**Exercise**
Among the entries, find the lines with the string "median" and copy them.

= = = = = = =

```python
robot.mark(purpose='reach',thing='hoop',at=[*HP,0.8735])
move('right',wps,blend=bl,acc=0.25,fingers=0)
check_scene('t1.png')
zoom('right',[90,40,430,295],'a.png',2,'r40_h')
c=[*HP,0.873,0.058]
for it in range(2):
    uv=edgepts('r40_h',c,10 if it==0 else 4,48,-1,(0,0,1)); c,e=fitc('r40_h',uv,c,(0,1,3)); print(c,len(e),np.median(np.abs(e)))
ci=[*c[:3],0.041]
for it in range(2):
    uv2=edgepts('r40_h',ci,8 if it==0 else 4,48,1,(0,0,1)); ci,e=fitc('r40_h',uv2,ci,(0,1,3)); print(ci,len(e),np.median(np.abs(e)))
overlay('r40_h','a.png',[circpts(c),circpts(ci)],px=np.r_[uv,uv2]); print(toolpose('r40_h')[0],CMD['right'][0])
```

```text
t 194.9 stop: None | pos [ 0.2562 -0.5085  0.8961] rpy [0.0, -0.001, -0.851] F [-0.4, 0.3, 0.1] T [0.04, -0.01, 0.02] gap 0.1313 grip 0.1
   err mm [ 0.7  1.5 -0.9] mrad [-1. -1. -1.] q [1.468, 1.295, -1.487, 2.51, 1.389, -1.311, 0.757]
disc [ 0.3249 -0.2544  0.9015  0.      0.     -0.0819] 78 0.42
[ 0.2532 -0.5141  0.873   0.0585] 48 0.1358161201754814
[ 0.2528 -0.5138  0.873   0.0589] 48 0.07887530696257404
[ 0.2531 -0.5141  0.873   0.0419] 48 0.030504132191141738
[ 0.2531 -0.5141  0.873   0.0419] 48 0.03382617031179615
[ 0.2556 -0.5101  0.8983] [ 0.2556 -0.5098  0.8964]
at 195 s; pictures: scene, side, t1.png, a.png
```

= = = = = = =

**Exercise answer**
    uv=edgepts('r40_h',c,10 if it==0 else 4,48,-1,(0,0,1)); c,e=fitc('r40_h',uv,c,(0,1,3)); print(c,len(e),np.median(np.abs(e)))
    uv2=edgepts('r40_h',ci,8 if it==0 else 4,48,1,(0,0,1)); ci,e=fitc('r40_h',uv2,ci,(0,1,3)); print(ci,len(e),np.median(np.abs(e)))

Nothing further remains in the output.